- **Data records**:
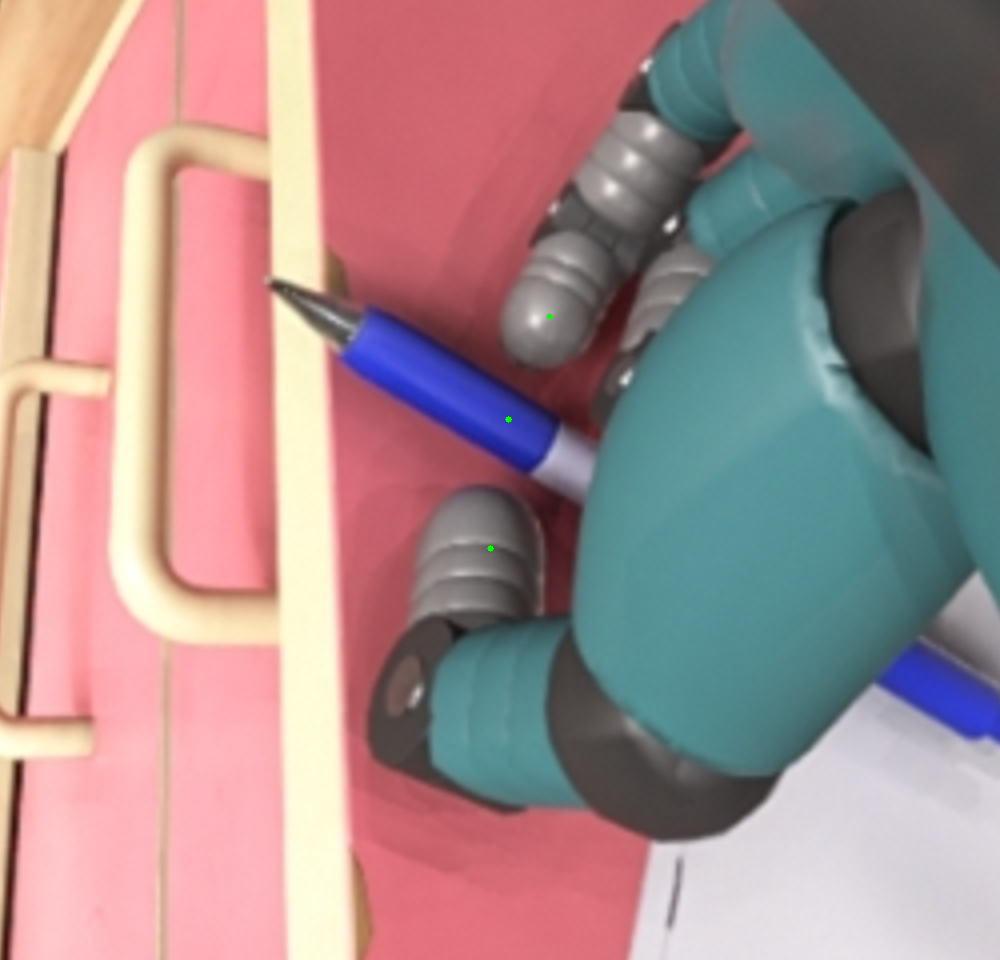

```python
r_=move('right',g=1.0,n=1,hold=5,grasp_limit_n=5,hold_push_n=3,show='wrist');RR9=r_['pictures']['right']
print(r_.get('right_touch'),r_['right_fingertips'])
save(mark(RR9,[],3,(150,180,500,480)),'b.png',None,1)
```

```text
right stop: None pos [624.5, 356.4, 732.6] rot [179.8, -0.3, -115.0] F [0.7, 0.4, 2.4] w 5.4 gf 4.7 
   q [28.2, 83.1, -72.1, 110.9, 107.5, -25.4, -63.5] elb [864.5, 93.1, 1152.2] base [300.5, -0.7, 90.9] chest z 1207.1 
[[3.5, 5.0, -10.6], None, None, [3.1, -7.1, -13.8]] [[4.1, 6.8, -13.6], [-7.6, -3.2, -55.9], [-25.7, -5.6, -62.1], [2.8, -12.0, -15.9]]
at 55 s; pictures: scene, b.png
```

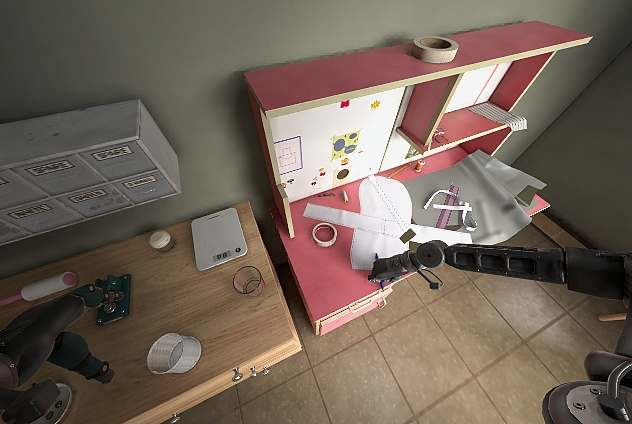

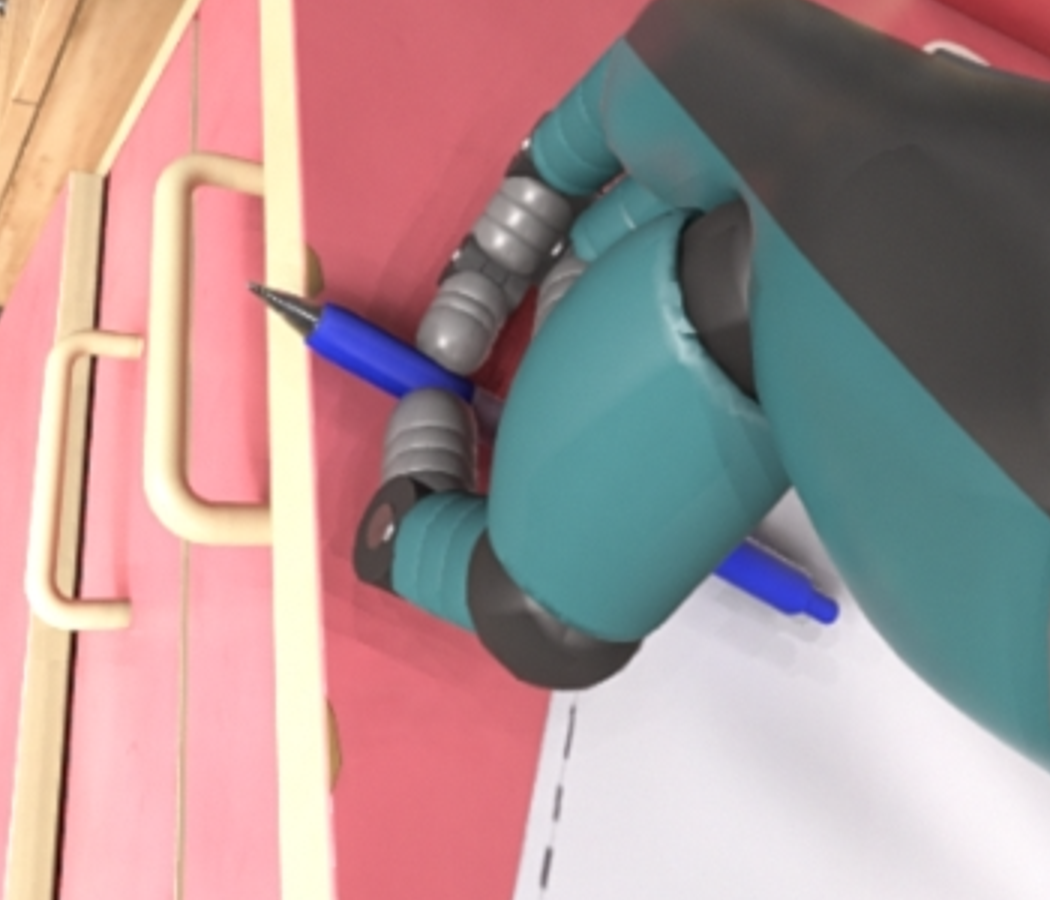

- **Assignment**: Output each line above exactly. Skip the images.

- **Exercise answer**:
```python
r_=move('right',g=1.0,n=1,hold=5,grasp_limit_n=5,hold_push_n=3,show='wrist');RR9=r_['pictures']['right']
print(r_.get('right_touch'),r_['right_fingertips'])
save(mark(RR9,[],3,(150,180,500,480)),'b.png',None,1)
```

```text
right stop: None pos [624.5, 356.4, 732.6] rot [179.8, -0.3, -115.0] F [0.7, 0.4, 2.4] w 5.4 gf 4.7 
   q [28.2, 83.1, -72.1, 110.9, 107.5, -25.4, -63.5] elb [864.5, 93.1, 1152.2] base [300.5, -0.7, 90.9] chest z 1207.1 
[[3.5, 5.0, -10.6], None, None, [3.1, -7.1, -13.8]] [[4.1, 6.8, -13.6], [-7.6, -3.2, -55.9], [-25.7, -5.6, -62.1], [2.8, -12.0, -15.9]]
at 55 s; pictures: scene, b.png
```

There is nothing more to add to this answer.